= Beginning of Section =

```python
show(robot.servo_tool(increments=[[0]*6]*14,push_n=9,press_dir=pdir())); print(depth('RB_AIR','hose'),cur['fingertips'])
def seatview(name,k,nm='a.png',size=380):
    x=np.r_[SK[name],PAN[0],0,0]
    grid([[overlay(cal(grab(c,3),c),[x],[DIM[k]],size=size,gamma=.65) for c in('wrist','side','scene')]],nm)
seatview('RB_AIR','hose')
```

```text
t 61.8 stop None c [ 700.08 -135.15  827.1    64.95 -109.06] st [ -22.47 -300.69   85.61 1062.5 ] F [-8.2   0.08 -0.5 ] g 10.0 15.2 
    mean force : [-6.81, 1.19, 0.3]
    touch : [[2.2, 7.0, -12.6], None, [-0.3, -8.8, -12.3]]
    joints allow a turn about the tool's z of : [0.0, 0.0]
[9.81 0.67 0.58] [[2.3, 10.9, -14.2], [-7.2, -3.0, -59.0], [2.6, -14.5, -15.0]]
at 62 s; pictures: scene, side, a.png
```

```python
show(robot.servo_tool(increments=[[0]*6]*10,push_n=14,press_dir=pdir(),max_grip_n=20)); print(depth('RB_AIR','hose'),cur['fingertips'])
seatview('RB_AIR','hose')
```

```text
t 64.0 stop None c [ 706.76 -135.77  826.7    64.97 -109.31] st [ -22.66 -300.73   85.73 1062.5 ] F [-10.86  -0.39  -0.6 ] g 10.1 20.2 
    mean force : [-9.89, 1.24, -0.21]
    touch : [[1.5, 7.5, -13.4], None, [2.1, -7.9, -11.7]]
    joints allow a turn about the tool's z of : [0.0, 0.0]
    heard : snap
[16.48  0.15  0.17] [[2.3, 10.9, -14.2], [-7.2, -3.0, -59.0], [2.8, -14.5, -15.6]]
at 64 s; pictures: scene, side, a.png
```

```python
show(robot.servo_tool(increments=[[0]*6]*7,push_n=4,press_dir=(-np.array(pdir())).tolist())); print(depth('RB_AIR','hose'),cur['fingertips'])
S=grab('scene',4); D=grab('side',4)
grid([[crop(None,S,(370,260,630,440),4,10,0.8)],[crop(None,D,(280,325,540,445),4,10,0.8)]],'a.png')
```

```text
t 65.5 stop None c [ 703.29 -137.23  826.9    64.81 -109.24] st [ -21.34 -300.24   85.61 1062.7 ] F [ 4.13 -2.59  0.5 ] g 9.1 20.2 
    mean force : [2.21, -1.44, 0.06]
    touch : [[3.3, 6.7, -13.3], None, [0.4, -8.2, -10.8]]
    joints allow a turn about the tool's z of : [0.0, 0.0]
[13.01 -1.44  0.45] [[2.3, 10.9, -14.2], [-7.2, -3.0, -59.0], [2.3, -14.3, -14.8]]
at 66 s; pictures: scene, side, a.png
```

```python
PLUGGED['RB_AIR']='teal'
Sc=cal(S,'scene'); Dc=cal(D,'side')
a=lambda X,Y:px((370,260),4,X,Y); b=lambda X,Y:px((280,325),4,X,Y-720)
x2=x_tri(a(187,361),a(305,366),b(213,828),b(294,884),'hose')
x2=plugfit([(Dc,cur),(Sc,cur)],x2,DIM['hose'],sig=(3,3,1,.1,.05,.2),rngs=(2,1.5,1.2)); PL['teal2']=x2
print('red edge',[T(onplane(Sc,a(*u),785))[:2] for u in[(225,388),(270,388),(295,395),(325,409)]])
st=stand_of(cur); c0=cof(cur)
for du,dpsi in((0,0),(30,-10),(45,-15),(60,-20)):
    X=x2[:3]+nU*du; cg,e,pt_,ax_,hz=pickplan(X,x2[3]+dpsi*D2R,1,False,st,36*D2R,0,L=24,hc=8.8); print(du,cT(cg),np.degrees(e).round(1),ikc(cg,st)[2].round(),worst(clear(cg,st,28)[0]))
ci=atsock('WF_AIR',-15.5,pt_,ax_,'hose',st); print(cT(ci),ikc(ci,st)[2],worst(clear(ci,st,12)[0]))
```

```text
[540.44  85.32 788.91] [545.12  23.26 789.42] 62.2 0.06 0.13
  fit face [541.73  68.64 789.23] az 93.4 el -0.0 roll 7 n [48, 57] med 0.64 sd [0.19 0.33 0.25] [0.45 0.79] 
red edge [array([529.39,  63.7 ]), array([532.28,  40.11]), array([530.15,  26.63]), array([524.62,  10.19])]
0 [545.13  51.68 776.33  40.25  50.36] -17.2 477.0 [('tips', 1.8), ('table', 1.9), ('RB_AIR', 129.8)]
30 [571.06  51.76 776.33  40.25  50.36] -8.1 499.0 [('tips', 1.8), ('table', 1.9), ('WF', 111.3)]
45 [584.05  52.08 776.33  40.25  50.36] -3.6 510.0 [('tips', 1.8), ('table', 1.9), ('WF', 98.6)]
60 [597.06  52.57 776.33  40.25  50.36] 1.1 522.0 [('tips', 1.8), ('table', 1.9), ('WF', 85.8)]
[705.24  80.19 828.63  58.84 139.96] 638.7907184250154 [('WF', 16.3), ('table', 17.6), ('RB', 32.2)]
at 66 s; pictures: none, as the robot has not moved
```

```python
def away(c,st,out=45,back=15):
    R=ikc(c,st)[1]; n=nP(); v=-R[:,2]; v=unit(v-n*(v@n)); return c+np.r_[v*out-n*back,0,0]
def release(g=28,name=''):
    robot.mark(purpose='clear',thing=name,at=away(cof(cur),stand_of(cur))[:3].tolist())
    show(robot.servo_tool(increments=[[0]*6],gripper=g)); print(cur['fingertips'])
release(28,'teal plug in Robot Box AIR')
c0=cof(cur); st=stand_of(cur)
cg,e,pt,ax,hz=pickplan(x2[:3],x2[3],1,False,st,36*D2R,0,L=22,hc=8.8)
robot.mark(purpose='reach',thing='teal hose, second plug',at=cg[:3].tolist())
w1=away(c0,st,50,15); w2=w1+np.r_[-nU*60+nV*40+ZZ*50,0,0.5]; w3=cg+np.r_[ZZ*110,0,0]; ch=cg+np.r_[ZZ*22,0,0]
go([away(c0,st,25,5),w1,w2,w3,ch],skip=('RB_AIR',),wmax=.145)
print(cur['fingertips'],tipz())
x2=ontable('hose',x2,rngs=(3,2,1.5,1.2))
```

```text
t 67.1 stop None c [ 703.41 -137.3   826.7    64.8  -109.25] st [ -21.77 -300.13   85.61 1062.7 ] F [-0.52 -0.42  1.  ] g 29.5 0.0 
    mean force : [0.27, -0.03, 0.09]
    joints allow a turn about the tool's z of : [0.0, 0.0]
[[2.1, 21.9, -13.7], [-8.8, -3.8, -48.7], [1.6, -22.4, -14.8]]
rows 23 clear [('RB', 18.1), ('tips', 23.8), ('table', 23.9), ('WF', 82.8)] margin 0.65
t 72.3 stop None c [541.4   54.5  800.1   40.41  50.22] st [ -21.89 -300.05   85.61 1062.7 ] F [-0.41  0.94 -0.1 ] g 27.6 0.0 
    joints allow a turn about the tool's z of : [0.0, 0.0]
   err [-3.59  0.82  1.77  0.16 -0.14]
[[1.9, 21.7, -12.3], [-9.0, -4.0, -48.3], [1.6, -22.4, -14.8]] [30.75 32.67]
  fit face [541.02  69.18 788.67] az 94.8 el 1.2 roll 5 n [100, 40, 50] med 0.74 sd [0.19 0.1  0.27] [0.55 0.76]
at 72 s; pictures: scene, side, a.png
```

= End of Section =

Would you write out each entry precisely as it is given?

```python
show(robot.servo_tool(increments=[[0]*6]*14,push_n=9,press_dir=pdir())); print(depth('RB_AIR','hose'),cur['fingertips'])
def seatview(name,k,nm='a.png',size=380):
    x=np.r_[SK[name],PAN[0],0,0]
    grid([[overlay(cal(grab(c,3),c),[x],[DIM[k]],size=size,gamma=.65) for c in('wrist','side','scene')]],nm)
seatview('RB_AIR','hose')
```

```text
t 61.8 stop None c [ 700.08 -135.15  827.1    64.95 -109.06] st [ -22.47 -300.69   85.61 1062.5 ] F [-8.2   0.08 -0.5 ] g 10.0 15.2 
    mean force : [-6.81, 1.19, 0.3]
    touch : [[2.2, 7.0, -12.6], None, [-0.3, -8.8, -12.3]]
    joints allow a turn about the tool's z of : [0.0, 0.0]
[9.81 0.67 0.58] [[2.3, 10.9, -14.2], [-7.2, -3.0, -59.0], [2.6, -14.5, -15.0]]
at 62 s; pictures: scene, side, a.png
```

```python
show(robot.servo_tool(increments=[[0]*6]*10,push_n=14,press_dir=pdir(),max_grip_n=20)); print(depth('RB_AIR','hose'),cur['fingertips'])
seatview('RB_AIR','hose')
```

```text
t 64.0 stop None c [ 706.76 -135.77  826.7    64.97 -109.31] st [ -22.66 -300.73   85.73 1062.5 ] F [-10.86  -0.39  -0.6 ] g 10.1 20.2 
    mean force : [-9.89, 1.24, -0.21]
    touch : [[1.5, 7.5, -13.4], None, [2.1, -7.9, -11.7]]
    joints allow a turn about the tool's z of : [0.0, 0.0]
    heard : snap
[16.48  0.15  0.17] [[2.3, 10.9, -14.2], [-7.2, -3.0, -59.0], [2.8, -14.5, -15.6]]
at 64 s; pictures: scene, side, a.png
```

```python
show(robot.servo_tool(increments=[[0]*6]*7,push_n=4,press_dir=(-np.array(pdir())).tolist())); print(depth('RB_AIR','hose'),cur['fingertips'])
S=grab('scene',4); D=grab('side',4)
grid([[crop(None,S,(370,260,630,440),4,10,0.8)],[crop(None,D,(280,325,540,445),4,10,0.8)]],'a.png')
```

```text
t 65.5 stop None c [ 703.29 -137.23  826.9    64.81 -109.24] st [ -21.34 -300.24   85.61 1062.7 ] F [ 4.13 -2.59  0.5 ] g 9.1 20.2 
    mean force : [2.21, -1.44, 0.06]
    touch : [[3.3, 6.7, -13.3], None, [0.4, -8.2, -10.8]]
    joints allow a turn about the tool's z of : [0.0, 0.0]
[13.01 -1.44  0.45] [[2.3, 10.9, -14.2], [-7.2, -3.0, -59.0], [2.3, -14.3, -14.8]]
at 66 s; pictures: scene, side, a.png
```

```python
PLUGGED['RB_AIR']='teal'
Sc=cal(S,'scene'); Dc=cal(D,'side')
a=lambda X,Y:px((370,260),4,X,Y); b=lambda X,Y:px((280,325),4,X,Y-720)
x2=x_tri(a(187,361),a(305,366),b(213,828),b(294,884),'hose')
x2=plugfit([(Dc,cur),(Sc,cur)],x2,DIM['hose'],sig=(3,3,1,.1,.05,.2),rngs=(2,1.5,1.2)); PL['teal2']=x2
print('red edge',[T(onplane(Sc,a(*u),785))[:2] for u in[(225,388),(270,388),(295,395),(325,409)]])
st=stand_of(cur); c0=cof(cur)
for du,dpsi in((0,0),(30,-10),(45,-15),(60,-20)):
    X=x2[:3]+nU*du; cg,e,pt_,ax_,hz=pickplan(X,x2[3]+dpsi*D2R,1,False,st,36*D2R,0,L=24,hc=8.8); print(du,cT(cg),np.degrees(e).round(1),ikc(cg,st)[2].round(),worst(clear(cg,st,28)[0]))
ci=atsock('WF_AIR',-15.5,pt_,ax_,'hose',st); print(cT(ci),ikc(ci,st)[2],worst(clear(ci,st,12)[0]))
```

```text
[540.44  85.32 788.91] [545.12  23.26 789.42] 62.2 0.06 0.13
  fit face [541.73  68.64 789.23] az 93.4 el -0.0 roll 7 n [48, 57] med 0.64 sd [0.19 0.33 0.25] [0.45 0.79] 
red edge [array([529.39,  63.7 ]), array([532.28,  40.11]), array([530.15,  26.63]), array([524.62,  10.19])]
0 [545.13  51.68 776.33  40.25  50.36] -17.2 477.0 [('tips', 1.8), ('table', 1.9), ('RB_AIR', 129.8)]
30 [571.06  51.76 776.33  40.25  50.36] -8.1 499.0 [('tips', 1.8), ('table', 1.9), ('WF', 111.3)]
45 [584.05  52.08 776.33  40.25  50.36] -3.6 510.0 [('tips', 1.8), ('table', 1.9), ('WF', 98.6)]
60 [597.06  52.57 776.33  40.25  50.36] 1.1 522.0 [('tips', 1.8), ('table', 1.9), ('WF', 85.8)]
[705.24  80.19 828.63  58.84 139.96] 638.7907184250154 [('WF', 16.3), ('table', 17.6), ('RB', 32.2)]
at 66 s; pictures: none, as the robot has not moved
```

```python
def away(c,st,out=45,back=15):
    R=ikc(c,st)[1]; n=nP(); v=-R[:,2]; v=unit(v-n*(v@n)); return c+np.r_[v*out-n*back,0,0]
def release(g=28,name=''):
    robot.mark(purpose='clear',thing=name,at=away(cof(cur),stand_of(cur))[:3].tolist())
    show(robot.servo_tool(increments=[[0]*6],gripper=g)); print(cur['fingertips'])
release(28,'teal plug in Robot Box AIR')
c0=cof(cur); st=stand_of(cur)
cg,e,pt,ax,hz=pickplan(x2[:3],x2[3],1,False,st,36*D2R,0,L=22,hc=8.8)
robot.mark(purpose='reach',thing='teal hose, second plug',at=cg[:3].tolist())
w1=away(c0,st,50,15); w2=w1+np.r_[-nU*60+nV*40+ZZ*50,0,0.5]; w3=cg+np.r_[ZZ*110,0,0]; ch=cg+np.r_[ZZ*22,0,0]
go([away(c0,st,25,5),w1,w2,w3,ch],skip=('RB_AIR',),wmax=.145)
print(cur['fingertips'],tipz())
x2=ontable('hose',x2,rngs=(3,2,1.5,1.2))
```

```text
t 67.1 stop None c [ 703.41 -137.3   826.7    64.8  -109.25] st [ -21.77 -300.13   85.61 1062.7 ] F [-0.52 -0.42  1.  ] g 29.5 0.0 
    mean force : [0.27, -0.03, 0.09]
    joints allow a turn about the tool's z of : [0.0, 0.0]
[[2.1, 21.9, -13.7], [-8.8, -3.8, -48.7], [1.6, -22.4, -14.8]]
rows 23 clear [('RB', 18.1), ('tips', 23.8), ('table', 23.9), ('WF', 82.8)] margin 0.65
t 72.3 stop None c [541.4   54.5  800.1   40.41  50.22] st [ -21.89 -300.05   85.61 1062.7 ] F [-0.41  0.94 -0.1 ] g 27.6 0.0 
    joints allow a turn about the tool's z of : [0.0, 0.0]
   err [-3.59  0.82  1.77  0.16 -0.14]
[[1.9, 21.7, -12.3], [-9.0, -4.0, -48.3], [1.6, -22.4, -14.8]] [30.75 32.67]
  fit face [541.02  69.18 788.67] az 94.8 el 1.2 roll 5 n [100, 40, 50] med 0.74 sd [0.19 0.1  0.27] [0.55 0.76]
at 72 s; pictures: scene, side, a.png
```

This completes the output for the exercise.